I imagine Eckhart walking in a crowded mediaeval market-place, awake to his spaciousness, his no-thingness - wide-open for the people and the stalls. Empty in himself he contains this throng, faceless for himself he finds every face to be his own, awake to the stillness at the heart of himself he revels in the busy life around him, that moves through him. Someone calls out and their voice lingers for a moment in the Silence, then vanishes. Suddenly Eckhart stops and stands still, the sun warming his face. "All this life is within me!" he whispers to himself. "All this life abides within the Godhead here at the heart of my being. That little boy playing there plays here in the space of God. I, Meister Eckhart, do not live at the centre of this spacious emptiness - only God lives here. To know This is to know who all these people really are. Even the stones over there are really This." Touching a profound peace within himself, and a love that embraces everyone and everything, he takes a deep breath. "What a mystery all this is," he thinks. "How did all this come to be? How did God, from which all this flows, come into being?" As the questions form in his mind, Eckhart knows it is actually the One asking, and that there are no answers. A boy calls out across the market place, a swallow swoops low over the buildings in the summer sun.

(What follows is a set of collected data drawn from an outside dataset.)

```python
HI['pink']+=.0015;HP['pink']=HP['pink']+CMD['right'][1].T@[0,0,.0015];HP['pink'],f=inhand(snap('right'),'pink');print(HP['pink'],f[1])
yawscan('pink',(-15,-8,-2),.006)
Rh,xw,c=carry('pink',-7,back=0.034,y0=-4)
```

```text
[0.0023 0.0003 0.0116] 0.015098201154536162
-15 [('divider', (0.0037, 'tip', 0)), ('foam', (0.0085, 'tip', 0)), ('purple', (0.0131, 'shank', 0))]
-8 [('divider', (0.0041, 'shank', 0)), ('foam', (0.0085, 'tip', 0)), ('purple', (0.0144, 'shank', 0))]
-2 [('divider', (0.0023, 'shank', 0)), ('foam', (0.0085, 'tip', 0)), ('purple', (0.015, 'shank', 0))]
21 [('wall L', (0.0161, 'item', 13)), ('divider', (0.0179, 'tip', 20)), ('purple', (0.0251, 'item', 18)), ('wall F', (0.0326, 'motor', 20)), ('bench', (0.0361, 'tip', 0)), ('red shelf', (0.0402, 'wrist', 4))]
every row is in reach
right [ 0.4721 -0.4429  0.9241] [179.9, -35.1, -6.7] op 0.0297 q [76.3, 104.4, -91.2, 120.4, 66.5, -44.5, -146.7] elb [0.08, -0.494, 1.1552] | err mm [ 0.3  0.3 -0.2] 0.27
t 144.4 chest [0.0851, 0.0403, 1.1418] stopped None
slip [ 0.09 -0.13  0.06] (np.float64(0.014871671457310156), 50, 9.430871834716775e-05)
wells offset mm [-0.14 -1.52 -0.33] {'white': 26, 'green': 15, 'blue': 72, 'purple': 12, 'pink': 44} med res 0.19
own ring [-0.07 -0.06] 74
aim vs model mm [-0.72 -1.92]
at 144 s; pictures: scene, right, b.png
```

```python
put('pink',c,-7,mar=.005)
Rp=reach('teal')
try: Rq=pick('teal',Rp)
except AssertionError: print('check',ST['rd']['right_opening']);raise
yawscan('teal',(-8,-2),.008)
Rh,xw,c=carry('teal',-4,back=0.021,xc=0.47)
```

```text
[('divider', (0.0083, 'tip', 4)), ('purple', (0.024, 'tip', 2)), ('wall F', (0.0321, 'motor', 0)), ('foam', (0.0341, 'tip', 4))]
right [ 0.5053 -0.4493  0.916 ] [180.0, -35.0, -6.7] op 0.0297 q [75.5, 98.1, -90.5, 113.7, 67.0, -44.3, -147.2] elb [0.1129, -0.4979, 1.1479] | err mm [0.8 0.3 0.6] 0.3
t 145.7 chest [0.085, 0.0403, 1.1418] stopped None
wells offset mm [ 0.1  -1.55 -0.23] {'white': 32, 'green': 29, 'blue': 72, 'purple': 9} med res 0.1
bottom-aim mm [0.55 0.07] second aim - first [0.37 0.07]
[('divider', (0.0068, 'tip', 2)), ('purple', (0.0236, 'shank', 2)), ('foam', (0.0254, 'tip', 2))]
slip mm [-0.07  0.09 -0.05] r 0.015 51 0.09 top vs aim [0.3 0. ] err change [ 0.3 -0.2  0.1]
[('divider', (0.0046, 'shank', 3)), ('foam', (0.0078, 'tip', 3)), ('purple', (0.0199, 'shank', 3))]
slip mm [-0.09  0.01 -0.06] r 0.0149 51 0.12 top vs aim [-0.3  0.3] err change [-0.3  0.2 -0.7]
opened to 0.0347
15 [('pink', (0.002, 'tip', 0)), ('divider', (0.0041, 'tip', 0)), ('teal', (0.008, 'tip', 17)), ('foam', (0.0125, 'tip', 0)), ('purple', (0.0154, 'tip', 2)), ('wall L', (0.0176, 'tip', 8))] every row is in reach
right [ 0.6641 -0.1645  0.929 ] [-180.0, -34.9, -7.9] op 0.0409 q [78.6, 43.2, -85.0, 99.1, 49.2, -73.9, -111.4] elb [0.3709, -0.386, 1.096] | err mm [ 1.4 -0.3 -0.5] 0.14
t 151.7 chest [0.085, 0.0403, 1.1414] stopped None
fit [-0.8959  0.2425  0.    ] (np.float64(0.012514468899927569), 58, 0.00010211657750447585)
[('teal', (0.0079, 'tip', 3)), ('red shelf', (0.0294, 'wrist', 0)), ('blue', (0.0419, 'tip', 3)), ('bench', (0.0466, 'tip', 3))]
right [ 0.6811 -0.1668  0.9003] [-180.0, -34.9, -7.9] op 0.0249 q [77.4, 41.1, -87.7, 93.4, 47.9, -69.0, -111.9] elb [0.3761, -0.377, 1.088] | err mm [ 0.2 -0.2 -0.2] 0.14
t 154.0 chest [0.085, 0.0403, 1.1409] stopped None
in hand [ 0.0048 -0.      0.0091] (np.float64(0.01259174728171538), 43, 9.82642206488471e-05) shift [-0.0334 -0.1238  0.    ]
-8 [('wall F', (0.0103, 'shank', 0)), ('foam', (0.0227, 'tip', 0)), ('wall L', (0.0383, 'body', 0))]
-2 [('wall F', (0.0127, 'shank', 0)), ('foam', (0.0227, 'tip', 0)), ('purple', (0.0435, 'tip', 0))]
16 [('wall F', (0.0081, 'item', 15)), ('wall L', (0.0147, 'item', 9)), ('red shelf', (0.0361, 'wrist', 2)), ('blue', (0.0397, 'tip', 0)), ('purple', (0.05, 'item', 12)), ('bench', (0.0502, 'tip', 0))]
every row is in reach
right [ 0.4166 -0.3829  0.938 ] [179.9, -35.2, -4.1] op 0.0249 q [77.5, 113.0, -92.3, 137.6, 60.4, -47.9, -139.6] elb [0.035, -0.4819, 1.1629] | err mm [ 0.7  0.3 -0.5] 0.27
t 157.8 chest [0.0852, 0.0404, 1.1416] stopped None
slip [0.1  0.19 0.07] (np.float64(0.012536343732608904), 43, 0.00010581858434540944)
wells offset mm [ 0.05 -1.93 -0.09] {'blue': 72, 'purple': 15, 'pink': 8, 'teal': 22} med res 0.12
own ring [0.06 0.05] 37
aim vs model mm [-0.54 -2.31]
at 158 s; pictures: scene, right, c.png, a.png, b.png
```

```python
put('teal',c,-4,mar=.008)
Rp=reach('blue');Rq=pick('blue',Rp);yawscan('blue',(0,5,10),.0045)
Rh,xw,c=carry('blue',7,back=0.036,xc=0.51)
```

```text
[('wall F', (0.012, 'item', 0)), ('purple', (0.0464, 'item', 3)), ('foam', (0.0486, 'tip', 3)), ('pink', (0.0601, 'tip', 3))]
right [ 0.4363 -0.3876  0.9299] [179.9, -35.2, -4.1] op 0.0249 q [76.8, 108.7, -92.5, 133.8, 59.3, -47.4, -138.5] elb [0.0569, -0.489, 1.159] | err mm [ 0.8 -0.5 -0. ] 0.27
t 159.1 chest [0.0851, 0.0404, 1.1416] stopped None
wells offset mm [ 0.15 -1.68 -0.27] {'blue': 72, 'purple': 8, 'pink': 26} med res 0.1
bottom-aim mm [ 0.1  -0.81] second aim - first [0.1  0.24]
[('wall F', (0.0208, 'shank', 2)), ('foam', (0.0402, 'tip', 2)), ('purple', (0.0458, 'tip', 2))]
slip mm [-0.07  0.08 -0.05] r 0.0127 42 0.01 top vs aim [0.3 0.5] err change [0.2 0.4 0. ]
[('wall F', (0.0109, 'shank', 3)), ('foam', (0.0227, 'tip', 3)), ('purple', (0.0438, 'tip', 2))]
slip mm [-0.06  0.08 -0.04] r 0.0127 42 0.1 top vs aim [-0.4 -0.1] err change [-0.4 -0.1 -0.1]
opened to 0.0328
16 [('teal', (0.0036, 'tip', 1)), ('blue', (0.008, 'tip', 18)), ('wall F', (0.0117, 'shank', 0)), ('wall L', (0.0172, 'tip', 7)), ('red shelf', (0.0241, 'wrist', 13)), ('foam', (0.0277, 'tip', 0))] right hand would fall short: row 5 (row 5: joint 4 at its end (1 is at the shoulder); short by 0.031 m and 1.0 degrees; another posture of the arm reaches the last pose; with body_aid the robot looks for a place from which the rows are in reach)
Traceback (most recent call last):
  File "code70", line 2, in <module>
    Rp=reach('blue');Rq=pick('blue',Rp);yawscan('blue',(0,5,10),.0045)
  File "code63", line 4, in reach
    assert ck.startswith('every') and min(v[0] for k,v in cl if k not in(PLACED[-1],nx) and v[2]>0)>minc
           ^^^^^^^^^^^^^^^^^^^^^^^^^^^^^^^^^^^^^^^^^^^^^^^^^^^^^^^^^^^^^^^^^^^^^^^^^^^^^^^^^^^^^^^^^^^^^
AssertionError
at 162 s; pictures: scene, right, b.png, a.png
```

Then Eckhart notices two people arguing over money, and the scene unexpectedly reminds him of an experience from his own past - a moment when he also argued with someone, when he was himself selfish and mean. An old and familiar self-critical voice awakens in his ear, a feeling of self-contempt and shame passes over him. For a moment he is that. His heart becomes heavier. But then with a start he awakens again - awakens to the truth of who he really is. He sees that this shadow from the past has arisen within the spaciousness of his true Self, that this voice of criticism and self-doubt has spoken in the undefinable silence of being. He realises he is holding his breath, and he breathes, he lets go. From this true inner freedom, from this lightness of God's being, he now sees that shadow differently, hears that voice differently. They no longer define him. The victory of spirit over all limitations inspires and lifts his heart. And what did he expect of his human nature after all? he thinks to himself. Like all things it is made of light and shadow. Now, seeing the two people still arguing, he sees himself in both of them.
The clock in the marketplace strikes the hour and Eckhart, grateful again for the complete availability of the Godhead whenever it is needed, whatever one's mood or circumstance, goes on his way.